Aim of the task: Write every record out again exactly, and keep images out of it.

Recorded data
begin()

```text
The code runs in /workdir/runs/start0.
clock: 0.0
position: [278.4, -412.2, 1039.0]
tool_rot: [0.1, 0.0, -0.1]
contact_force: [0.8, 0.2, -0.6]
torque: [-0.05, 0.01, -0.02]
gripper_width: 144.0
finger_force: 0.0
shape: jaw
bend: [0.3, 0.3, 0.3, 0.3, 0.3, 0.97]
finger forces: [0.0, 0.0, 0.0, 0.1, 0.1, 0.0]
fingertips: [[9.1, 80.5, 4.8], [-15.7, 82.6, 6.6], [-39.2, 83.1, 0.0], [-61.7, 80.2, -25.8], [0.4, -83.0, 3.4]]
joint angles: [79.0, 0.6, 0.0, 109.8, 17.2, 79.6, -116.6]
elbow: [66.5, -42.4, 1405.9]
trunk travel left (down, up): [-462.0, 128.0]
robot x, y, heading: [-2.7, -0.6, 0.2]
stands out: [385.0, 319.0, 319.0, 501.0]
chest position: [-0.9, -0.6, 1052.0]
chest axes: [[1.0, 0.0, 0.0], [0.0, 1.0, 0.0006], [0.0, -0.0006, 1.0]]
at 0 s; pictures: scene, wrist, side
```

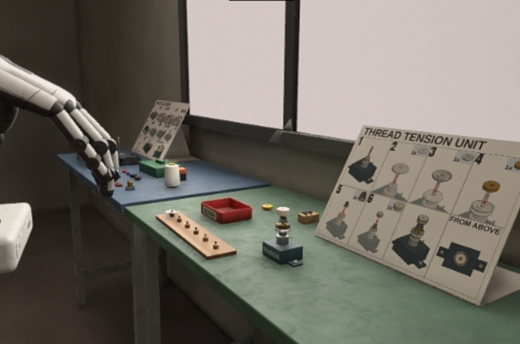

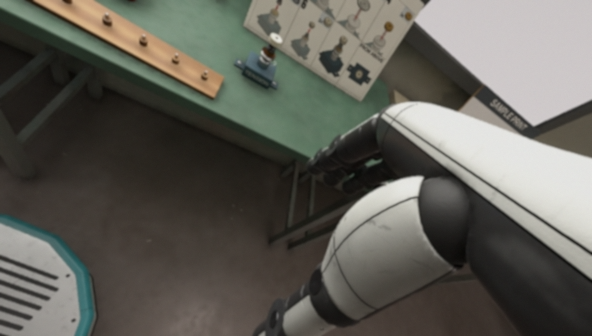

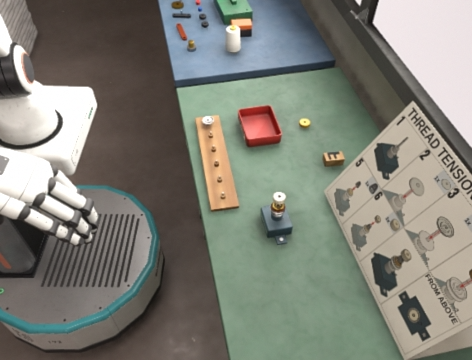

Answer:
begin()

```text
The code runs in /workdir/runs/start0.
clock: 0.0
position: [278.4, -412.2, 1039.0]
tool_rot: [0.1, 0.0, -0.1]
contact_force: [0.8, 0.2, -0.6]
torque: [-0.05, 0.01, -0.02]
gripper_width: 144.0
finger_force: 0.0
shape: jaw
bend: [0.3, 0.3, 0.3, 0.3, 0.3, 0.97]
finger forces: [0.0, 0.0, 0.0, 0.1, 0.1, 0.0]
fingertips: [[9.1, 80.5, 4.8], [-15.7, 82.6, 6.6], [-39.2, 83.1, 0.0], [-61.7, 80.2, -25.8], [0.4, -83.0, 3.4]]
joint angles: [79.0, 0.6, 0.0, 109.8, 17.2, 79.6, -116.6]
elbow: [66.5, -42.4, 1405.9]
trunk travel left (down, up): [-462.0, 128.0]
robot x, y, heading: [-2.7, -0.6, 0.2]
stands out: [385.0, 319.0, 319.0, 501.0]
chest position: [-0.9, -0.6, 1052.0]
chest axes: [[1.0, 0.0, 0.0], [0.0, 1.0, 0.0006], [0.0, -0.0006, 1.0]]
at 0 s; pictures: scene, wrist, side
```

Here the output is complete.